Life history of Calvert
Alonzo Allred
I was born in Colonial
Dublan in the state of Chihuahua in old Mexico on July 11, 1891. I was the
second child, first son, of Calvert Lorenzo Allred and Gertrude Maria Jensen. My
father was born in Spring City (Allred’s Settlement), Utah on May 12, 1864. My
mother was born in Mosbjerg, Denmark on October 16, 1870. They were married May
31, 1888 in the Manti Temple. As this was during the time of polygamy, my father
was able to marry my mother’s sister, Andrea Jensen two years later. My folks
had 10 children, and I had 7 half brothers and sisters. Mother’s family came to America when she was eight and Aunt Drear (Andrea) was six. After arriving in Utah they were directed to Spring City with a large group of Saints from Denmark. There were eight children in mother’s family, sixteen in dad’s. My oldest sister was born in Spring City March 23, 1889. Shortly thereafter when polygamy was banned in the United States, Dad moved his family to Mexico where I was born in Dublan. My brother Joe was born in Spring City, as was the youngest, Mabel. All the others were born in Colonial Juarez, Mexico.
Before I was a year old our family moved to Juarez where my father freighted and ran a few head of cattle. By the time I was six years old I was milking cows, six each morning and evening and going to school. This was to be my only full year of schooling. After that my schooling was a hit and miss affair. (Father did not approve of schooling, nor insurance, believing only in very hard work. Still he was a very good man.
At eight years of age I was driving freight and at 12 I was driving 3 span and two wagons in Tandem. I continued freighting until we were driven out of old Mexico by Pancho Villa just shortly after my marriage.

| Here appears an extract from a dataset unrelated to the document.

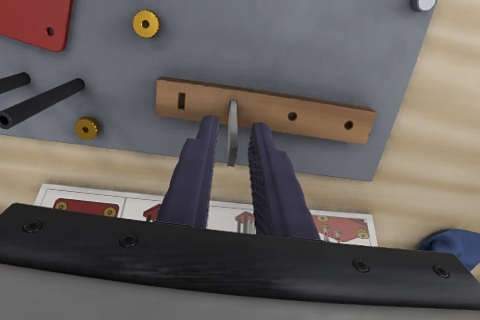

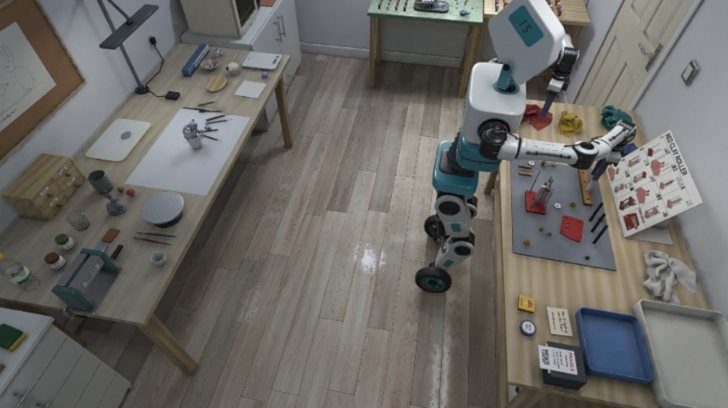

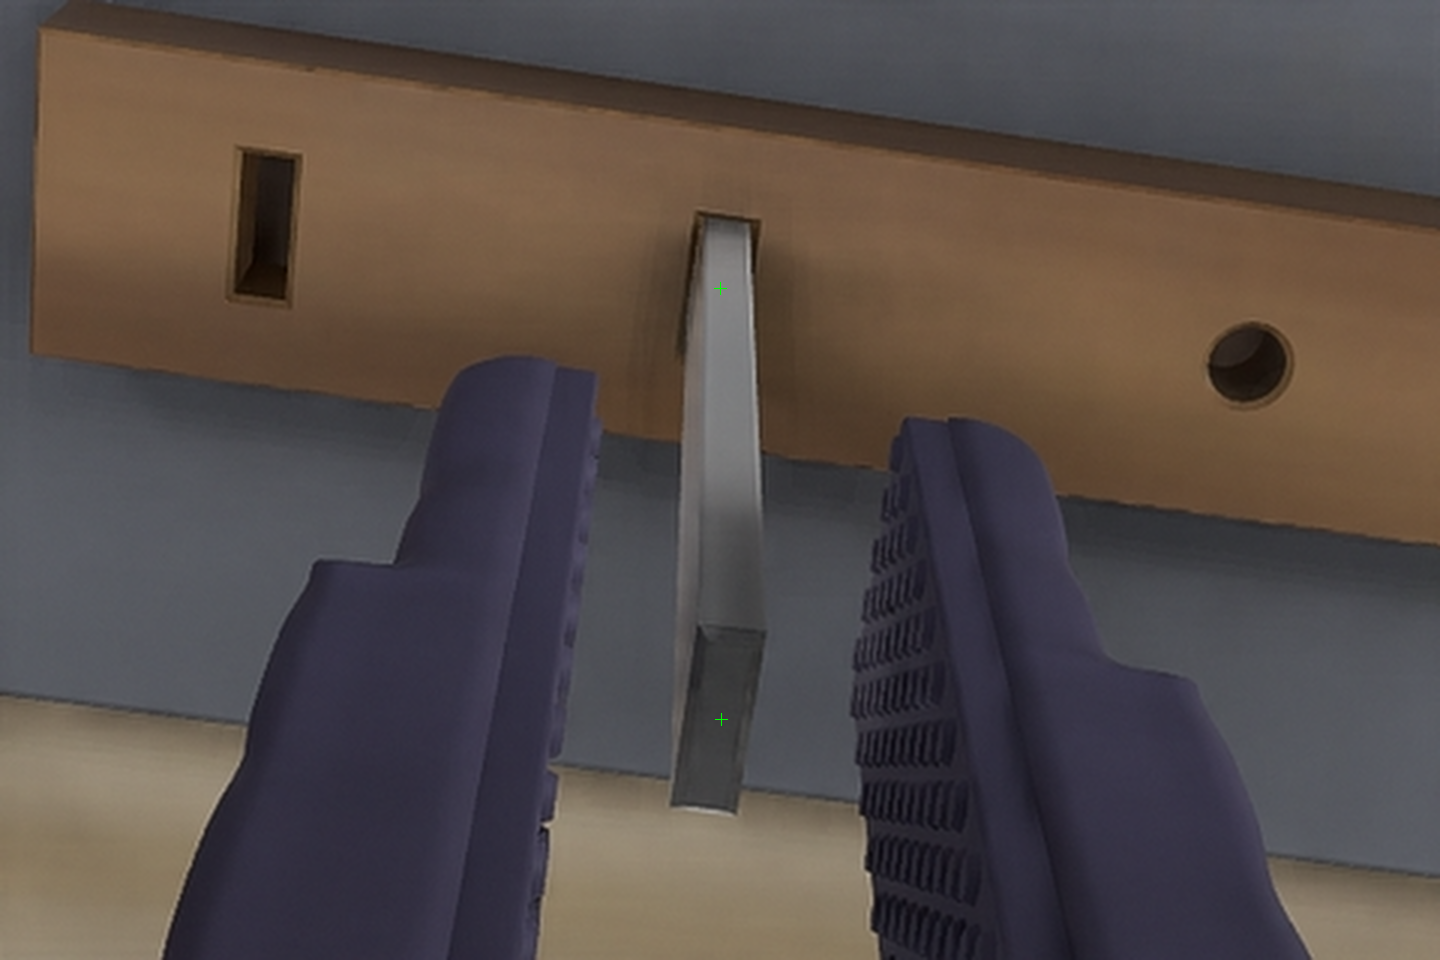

At quite a young age I did some threshing by horse power and remember having to whip them often to maintain the speed needed for proper threshing. About 1905 the Allred Stage Line hauled mail (and supplies) once a week from Juarez up into the mountains to Pacheco, Garcia, Hop Valley and Soldier Canyon, a trip of about 35 miles. Often we had to stay over night and start back the next day. We had to sleep on the floor of where ever we stayed. This was ok during the summer, but come winter time it got cold.

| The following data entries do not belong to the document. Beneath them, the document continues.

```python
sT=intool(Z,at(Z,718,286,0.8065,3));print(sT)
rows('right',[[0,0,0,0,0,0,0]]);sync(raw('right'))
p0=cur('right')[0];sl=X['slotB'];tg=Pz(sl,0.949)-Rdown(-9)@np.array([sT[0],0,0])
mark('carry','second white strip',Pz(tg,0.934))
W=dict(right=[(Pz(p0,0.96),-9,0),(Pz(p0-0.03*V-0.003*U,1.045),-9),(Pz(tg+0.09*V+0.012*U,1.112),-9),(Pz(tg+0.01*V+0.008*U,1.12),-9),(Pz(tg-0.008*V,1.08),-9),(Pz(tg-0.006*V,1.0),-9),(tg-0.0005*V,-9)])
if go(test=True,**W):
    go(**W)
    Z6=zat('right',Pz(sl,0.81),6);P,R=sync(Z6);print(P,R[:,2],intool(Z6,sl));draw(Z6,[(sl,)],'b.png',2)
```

The first year I traveled by horseback mostly, then we got a buckboard and started to haul passengers as well. The buckboard was pulled by two mules, one a sorrel the other a black. The sorrel once kicked both my spurs off at once and me along with them. I still don’t know how it happened. Damn, but they were mean. About this time I left the freighting line for a year. I went to punching cattle. One day while punching cattle, I and Earl Stowell stopped to eat lunch. Throwing one leg over the saddle horn, I started to unwrap my lunch. The horse must have thought the rattling of the paper was the rattle of a snake for he spooked and threw me and the lunch all over. Earl said, “even if it had killed you I would have rolled all over the ground laughing. You looked so funny.” Which he did anyway.
Dad’s freighting line was hired by the Corletis Cattle Company to haul windmills. I was back with the freight line by this time. The windmills proved to be too heavy, and we could only make ten miles a day. Water was too far between and our teams flunked out. There was good pay in it however. We also used to haul lumber from the mountains. The Allred Stage would pull into the Sawmill, load the wagons, care for the horses, and do all the other chores before going to bed; which quite often was after twelve o’clock at night. Other freighters would then get up saying, “May as well get up and go to work. You Allred boys make so much racket we can’t sleep anyway.”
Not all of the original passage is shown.